Le lendemain après-midi, elles se mettent en route. La voiture à peine garée, elle ouvre grand sa portière et en oublierait presque sa canne. De là où elles sont, elles aperçoivent de drôles d’oiseaux. Tête en bas et fesses en l’air, cinq, six jardiniers sont là, qui à bêcher, qui à planter. Rien qu’à regarder leurs parcelles, on pourrait presque deviner le tempérament de chacun. Il y a l’organisé. Le brouillon. Le scientifique. Et puis celui qui compte sur la chance… À peine les deux amies se sont-elles engagées dans la petite allée que l’un d’entre eux relève la tête. Hé, vous autres, regardez un peu ! Mais qui voilà ? Aaah ! Ça fait plaisir de vous revoir parmi nous, ça faisait longtemps ! Comment ça va ? Les autres se redressent, ajustent chapeaux et casquettes, plissent les yeux à cause du soleil, la reconnaissent enfin, lui font des grands signes de la main. L’accueil est chaleureux. Ainsi c’est donc ça, leur fameux « jardin », pense son amie… Pas juste un petit un bout de terre à arroser, pour faire pousser des fleurs. C’est autre chose : une ambiance, de la bonne humeur, et l’amitié qui va avec. Ici, c’est la vraie vie. Elles avancent le long du grillage. Chacun prend un moment pour venir la saluer. Les retrouvailles sont joviales, on échange les nouvelles. Personne n’évoque l’absent, pourtant on devine dans les regards que toutes les pensées vont vers lui, comme les rubans colorés d’un Arbre de Mai qui iraient se rejoindre tout en haut d’un grand mat…

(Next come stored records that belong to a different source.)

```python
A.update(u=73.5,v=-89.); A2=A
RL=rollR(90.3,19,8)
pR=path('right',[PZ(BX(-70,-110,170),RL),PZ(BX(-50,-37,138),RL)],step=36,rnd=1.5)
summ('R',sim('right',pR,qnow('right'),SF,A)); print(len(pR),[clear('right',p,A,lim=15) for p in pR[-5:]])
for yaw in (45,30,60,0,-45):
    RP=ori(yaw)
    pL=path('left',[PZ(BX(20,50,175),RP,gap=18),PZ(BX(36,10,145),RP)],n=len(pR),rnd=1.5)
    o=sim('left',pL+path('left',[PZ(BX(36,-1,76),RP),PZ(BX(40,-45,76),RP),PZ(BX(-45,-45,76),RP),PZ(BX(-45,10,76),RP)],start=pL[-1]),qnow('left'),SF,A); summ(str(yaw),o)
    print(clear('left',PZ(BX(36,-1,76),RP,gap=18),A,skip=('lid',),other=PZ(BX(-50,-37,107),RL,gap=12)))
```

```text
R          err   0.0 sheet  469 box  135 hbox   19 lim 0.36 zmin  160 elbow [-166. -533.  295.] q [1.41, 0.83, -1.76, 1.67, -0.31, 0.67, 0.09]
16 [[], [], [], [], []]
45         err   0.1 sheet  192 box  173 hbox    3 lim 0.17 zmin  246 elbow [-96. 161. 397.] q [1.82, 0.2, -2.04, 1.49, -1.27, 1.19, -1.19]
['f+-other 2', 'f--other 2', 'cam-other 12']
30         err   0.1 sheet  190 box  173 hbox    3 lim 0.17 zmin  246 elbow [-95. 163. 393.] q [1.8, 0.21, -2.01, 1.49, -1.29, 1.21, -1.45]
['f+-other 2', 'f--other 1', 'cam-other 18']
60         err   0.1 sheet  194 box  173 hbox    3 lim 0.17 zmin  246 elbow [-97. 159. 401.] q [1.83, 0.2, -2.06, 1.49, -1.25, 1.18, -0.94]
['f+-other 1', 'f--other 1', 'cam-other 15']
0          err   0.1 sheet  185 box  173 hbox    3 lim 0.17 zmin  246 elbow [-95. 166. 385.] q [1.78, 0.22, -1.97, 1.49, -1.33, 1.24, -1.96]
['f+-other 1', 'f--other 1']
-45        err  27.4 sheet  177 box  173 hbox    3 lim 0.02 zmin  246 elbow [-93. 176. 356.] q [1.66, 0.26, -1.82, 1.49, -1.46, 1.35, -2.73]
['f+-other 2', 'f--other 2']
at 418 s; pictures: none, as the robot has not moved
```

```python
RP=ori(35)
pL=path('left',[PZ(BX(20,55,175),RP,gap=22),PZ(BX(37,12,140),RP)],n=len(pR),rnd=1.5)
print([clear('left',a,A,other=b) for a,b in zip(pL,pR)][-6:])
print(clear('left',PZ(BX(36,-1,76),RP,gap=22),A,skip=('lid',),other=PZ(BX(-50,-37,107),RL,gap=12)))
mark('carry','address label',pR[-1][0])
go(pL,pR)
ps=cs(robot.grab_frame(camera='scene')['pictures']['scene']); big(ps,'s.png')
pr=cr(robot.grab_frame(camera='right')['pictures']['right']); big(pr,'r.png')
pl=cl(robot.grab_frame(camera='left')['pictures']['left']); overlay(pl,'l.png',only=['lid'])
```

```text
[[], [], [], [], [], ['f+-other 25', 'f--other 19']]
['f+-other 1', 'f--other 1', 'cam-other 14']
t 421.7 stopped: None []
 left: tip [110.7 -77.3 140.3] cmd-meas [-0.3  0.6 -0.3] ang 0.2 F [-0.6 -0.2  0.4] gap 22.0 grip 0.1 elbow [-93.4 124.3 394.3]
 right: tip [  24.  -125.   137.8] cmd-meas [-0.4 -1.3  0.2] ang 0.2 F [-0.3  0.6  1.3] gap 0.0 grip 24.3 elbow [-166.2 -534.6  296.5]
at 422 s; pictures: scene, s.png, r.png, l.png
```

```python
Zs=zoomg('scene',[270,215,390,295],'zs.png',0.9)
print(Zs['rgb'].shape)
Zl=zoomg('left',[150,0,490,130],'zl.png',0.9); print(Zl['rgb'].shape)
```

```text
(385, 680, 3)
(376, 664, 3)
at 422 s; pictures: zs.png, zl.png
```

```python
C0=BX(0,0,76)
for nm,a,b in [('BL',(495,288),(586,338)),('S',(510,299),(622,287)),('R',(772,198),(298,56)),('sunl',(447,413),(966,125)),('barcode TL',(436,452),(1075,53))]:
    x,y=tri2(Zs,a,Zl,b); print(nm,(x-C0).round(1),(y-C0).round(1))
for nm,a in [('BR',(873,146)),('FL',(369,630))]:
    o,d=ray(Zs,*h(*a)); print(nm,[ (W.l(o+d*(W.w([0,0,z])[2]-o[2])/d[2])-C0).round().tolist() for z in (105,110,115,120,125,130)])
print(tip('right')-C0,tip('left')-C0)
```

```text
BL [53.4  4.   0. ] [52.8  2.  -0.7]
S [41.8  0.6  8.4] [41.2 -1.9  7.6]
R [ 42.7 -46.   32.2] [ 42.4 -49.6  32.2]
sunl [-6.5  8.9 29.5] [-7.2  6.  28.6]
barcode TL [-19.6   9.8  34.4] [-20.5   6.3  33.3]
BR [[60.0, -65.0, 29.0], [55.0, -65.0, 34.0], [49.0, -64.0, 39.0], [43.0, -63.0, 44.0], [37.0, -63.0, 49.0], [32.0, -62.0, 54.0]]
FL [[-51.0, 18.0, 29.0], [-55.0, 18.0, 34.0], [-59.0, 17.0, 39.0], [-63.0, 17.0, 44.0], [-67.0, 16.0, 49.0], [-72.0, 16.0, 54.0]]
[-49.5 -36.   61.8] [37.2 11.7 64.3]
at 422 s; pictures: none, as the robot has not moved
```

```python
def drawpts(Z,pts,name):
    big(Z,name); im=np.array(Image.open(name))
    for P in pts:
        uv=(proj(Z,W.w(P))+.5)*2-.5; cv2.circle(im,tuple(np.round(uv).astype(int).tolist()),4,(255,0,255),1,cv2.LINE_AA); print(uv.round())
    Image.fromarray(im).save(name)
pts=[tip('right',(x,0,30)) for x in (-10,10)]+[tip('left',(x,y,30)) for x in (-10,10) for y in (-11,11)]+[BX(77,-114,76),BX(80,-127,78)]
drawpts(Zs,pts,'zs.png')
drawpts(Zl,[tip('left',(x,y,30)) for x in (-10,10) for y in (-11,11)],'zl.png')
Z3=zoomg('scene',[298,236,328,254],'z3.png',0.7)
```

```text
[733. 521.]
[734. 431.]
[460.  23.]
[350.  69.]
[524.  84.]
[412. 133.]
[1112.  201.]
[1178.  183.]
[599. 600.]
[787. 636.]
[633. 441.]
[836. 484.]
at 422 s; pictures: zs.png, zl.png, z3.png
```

Dans ses yeux à elle, la joie d’être là est aussi palpable que la chaleur des rayons du soleil. Heureuse dans ce décor qu’ils aimaient tant ensemble, elle emmène son amie pour lui montrer fièrement son petit coin de paradis. Elle ouvre la porte du cabanon. Écarte une toile d’araignée. Remplit l’arrosoir au tonneau d’eau de pluie. Explique que les amis se sont chargé de sa parcelle en attendant qu’elle revienne. D’ailleurs ils sont déjà retournés à leur bout de terre, tête en bas et fesses en l’air. Un petit coup d’œil tout autour, pour voir ce qu’il y aura à faire, quand elle en sera capable. Voilà, murmure-t-elle comme pour elle-même, ça suffira pour aujourd’hui. Elle range l’arrosoir. Referme le cabanon. Attache le verrou qui a rouillé. Il faudra que j’apporte de l’huile, la prochaine fois. Doucement, presque avec tendresse, sa main effleure le bois de la porte que l’hiver a fait souffrir. Il faudra aussi acheter de la peinture. Prudemment elle lève un bras, poursuit sa petite idée. Ça va, ce n’est pas trop haut, je pense que je pourrai y arriver. En appui sur sa canne qu’elle a encore failli oublier, elle admire un instant les œillets d’Inde, que les amis du jardin ont planté pour elle. Il serait bien content de voir ça, pense-elle tout haut. Perdue dans ses souvenirs, elle ne remarque pas le joli papillon blanc qui s’évertue à faire des cabrioles autour de sa tête pendant qu’elle parle de lui. Mais ça ne peut pas être un hasard. 😉💖

 

Le fil n’est pas coupé. Pourquoi serais-je hors de vos pensées, simplement parce que je suis hors de votre vue ? Je ne suis pas loin, juste de l’autre côté du chemin.